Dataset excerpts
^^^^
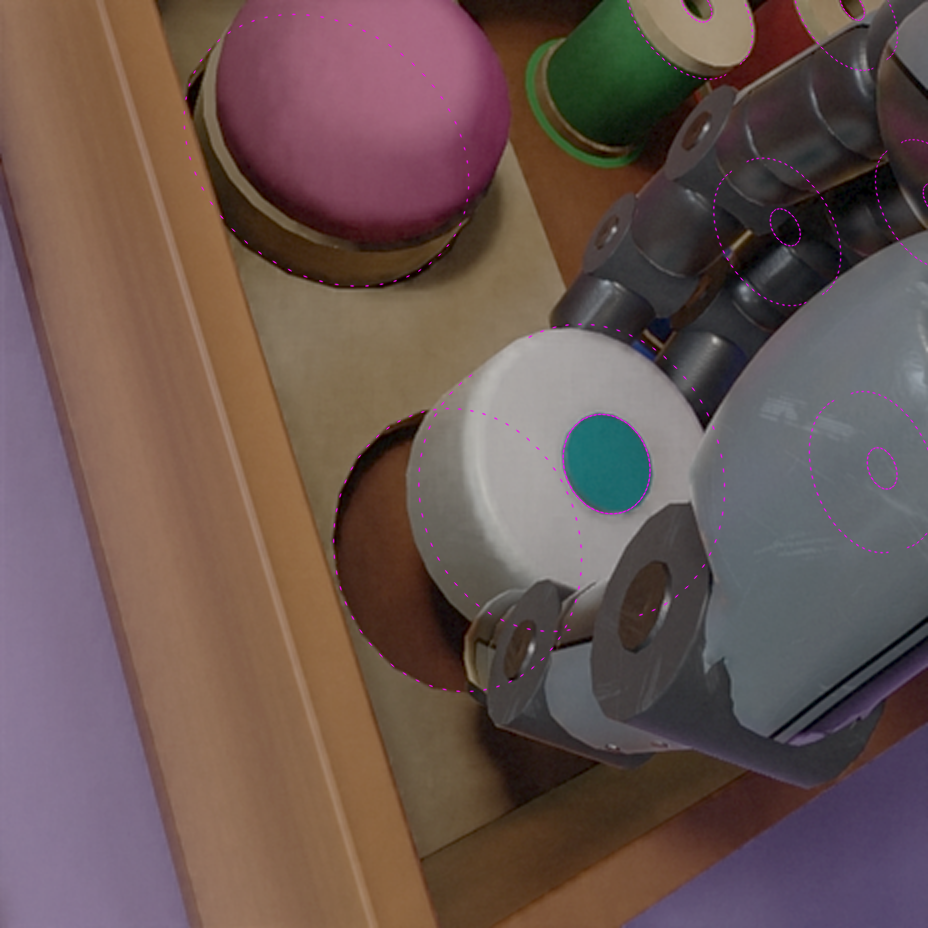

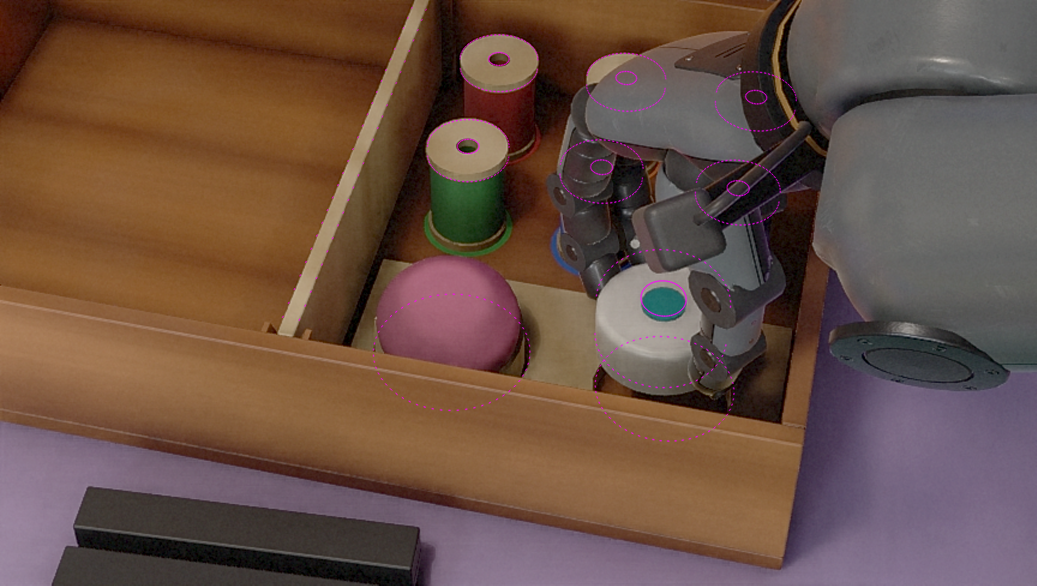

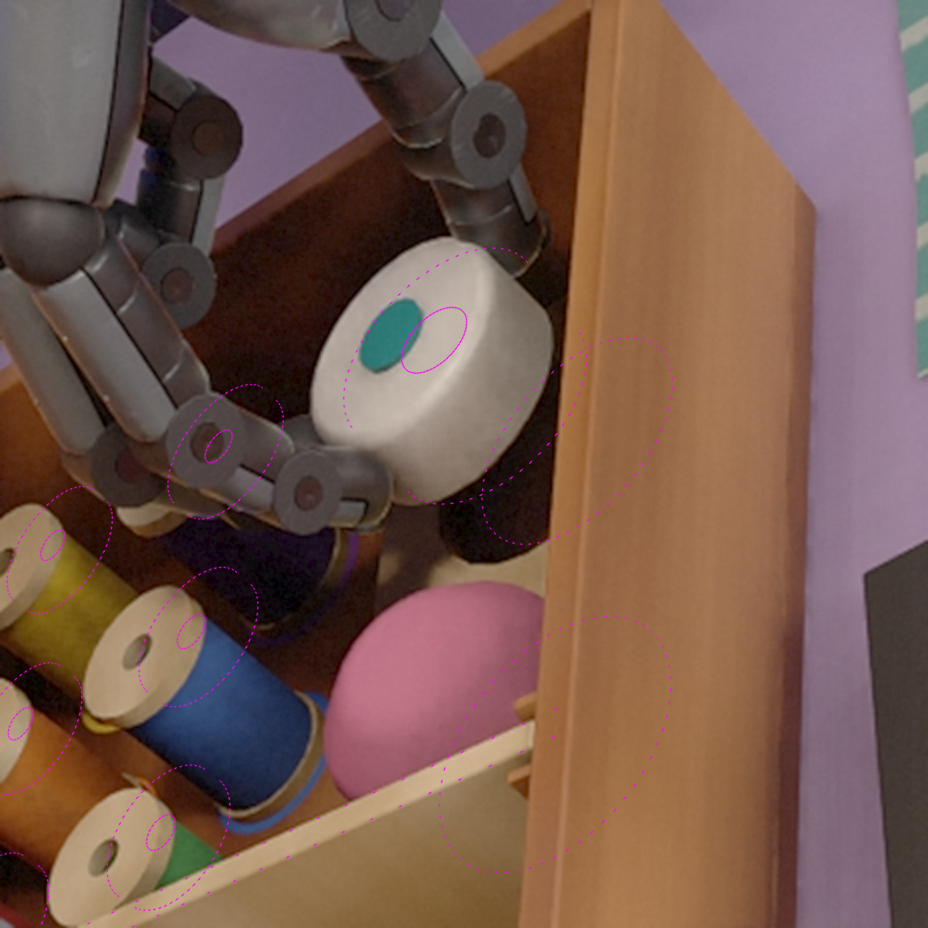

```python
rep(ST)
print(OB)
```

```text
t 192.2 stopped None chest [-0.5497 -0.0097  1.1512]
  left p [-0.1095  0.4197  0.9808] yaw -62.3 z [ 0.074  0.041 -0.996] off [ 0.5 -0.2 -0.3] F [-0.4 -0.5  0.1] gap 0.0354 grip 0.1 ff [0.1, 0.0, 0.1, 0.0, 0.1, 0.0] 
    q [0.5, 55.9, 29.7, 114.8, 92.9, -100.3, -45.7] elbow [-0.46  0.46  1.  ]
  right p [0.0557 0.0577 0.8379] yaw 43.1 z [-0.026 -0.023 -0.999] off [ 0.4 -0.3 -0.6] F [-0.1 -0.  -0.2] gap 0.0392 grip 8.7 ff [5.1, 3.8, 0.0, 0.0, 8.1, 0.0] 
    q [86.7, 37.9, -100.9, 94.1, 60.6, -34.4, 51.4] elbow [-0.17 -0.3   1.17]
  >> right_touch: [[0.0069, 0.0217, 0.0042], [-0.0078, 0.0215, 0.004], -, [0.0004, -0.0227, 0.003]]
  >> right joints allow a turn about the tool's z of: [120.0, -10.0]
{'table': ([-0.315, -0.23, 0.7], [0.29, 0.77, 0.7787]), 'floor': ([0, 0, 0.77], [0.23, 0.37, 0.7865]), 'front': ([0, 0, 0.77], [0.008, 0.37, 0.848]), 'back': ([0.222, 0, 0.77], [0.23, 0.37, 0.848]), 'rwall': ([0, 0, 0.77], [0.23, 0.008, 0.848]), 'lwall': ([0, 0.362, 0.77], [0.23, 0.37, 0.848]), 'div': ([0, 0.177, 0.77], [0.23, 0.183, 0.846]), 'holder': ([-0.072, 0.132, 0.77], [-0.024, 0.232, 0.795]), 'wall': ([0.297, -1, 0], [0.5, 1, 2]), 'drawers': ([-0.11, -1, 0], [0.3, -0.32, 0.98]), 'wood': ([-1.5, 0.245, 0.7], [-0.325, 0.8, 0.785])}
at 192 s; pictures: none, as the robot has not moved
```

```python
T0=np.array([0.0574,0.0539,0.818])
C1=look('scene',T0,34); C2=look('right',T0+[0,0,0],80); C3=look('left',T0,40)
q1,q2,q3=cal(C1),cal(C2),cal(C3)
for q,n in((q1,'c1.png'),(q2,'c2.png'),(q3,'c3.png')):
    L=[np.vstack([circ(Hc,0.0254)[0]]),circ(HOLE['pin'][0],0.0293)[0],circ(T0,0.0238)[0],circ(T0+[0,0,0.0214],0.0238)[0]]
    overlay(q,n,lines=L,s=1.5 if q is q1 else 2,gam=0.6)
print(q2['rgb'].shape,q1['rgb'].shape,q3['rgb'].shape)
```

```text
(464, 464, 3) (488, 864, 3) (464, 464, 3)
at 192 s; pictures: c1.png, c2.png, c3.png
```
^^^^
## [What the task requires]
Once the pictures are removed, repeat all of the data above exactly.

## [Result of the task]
```python
rep(ST)
print(OB)
```

```text
t 192.2 stopped None chest [-0.5497 -0.0097  1.1512]
  left p [-0.1095  0.4197  0.9808] yaw -62.3 z [ 0.074  0.041 -0.996] off [ 0.5 -0.2 -0.3] F [-0.4 -0.5  0.1] gap 0.0354 grip 0.1 ff [0.1, 0.0, 0.1, 0.0, 0.1, 0.0] 
    q [0.5, 55.9, 29.7, 114.8, 92.9, -100.3, -45.7] elbow [-0.46  0.46  1.  ]
  right p [0.0557 0.0577 0.8379] yaw 43.1 z [-0.026 -0.023 -0.999] off [ 0.4 -0.3 -0.6] F [-0.1 -0.  -0.2] gap 0.0392 grip 8.7 ff [5.1, 3.8, 0.0, 0.0, 8.1, 0.0] 
    q [86.7, 37.9, -100.9, 94.1, 60.6, -34.4, 51.4] elbow [-0.17 -0.3   1.17]
  >> right_touch: [[0.0069, 0.0217, 0.0042], [-0.0078, 0.0215, 0.004], -, [0.0004, -0.0227, 0.003]]
  >> right joints allow a turn about the tool's z of: [120.0, -10.0]
{'table': ([-0.315, -0.23, 0.7], [0.29, 0.77, 0.7787]), 'floor': ([0, 0, 0.77], [0.23, 0.37, 0.7865]), 'front': ([0, 0, 0.77], [0.008, 0.37, 0.848]), 'back': ([0.222, 0, 0.77], [0.23, 0.37, 0.848]), 'rwall': ([0, 0, 0.77], [0.23, 0.008, 0.848]), 'lwall': ([0, 0.362, 0.77], [0.23, 0.37, 0.848]), 'div': ([0, 0.177, 0.77], [0.23, 0.183, 0.846]), 'holder': ([-0.072, 0.132, 0.77], [-0.024, 0.232, 0.795]), 'wall': ([0.297, -1, 0], [0.5, 1, 2]), 'drawers': ([-0.11, -1, 0], [0.3, -0.32, 0.98]), 'wood': ([-1.5, 0.245, 0.7], [-0.325, 0.8, 0.785])}
at 192 s; pictures: none, as the robot has not moved
```

```python
T0=np.array([0.0574,0.0539,0.818])
C1=look('scene',T0,34); C2=look('right',T0+[0,0,0],80); C3=look('left',T0,40)
q1,q2,q3=cal(C1),cal(C2),cal(C3)
for q,n in((q1,'c1.png'),(q2,'c2.png'),(q3,'c3.png')):
    L=[np.vstack([circ(Hc,0.0254)[0]]),circ(HOLE['pin'][0],0.0293)[0],circ(T0,0.0238)[0],circ(T0+[0,0,0.0214],0.0238)[0]]
    overlay(q,n,lines=L,s=1.5 if q is q1 else 2,gam=0.6)
print(q2['rgb'].shape,q1['rgb'].shape,q3['rgb'].shape)
```

```text
(464, 464, 3) (488, 864, 3) (464, 464, 3)
at 192 s; pictures: c1.png, c2.png, c3.png
```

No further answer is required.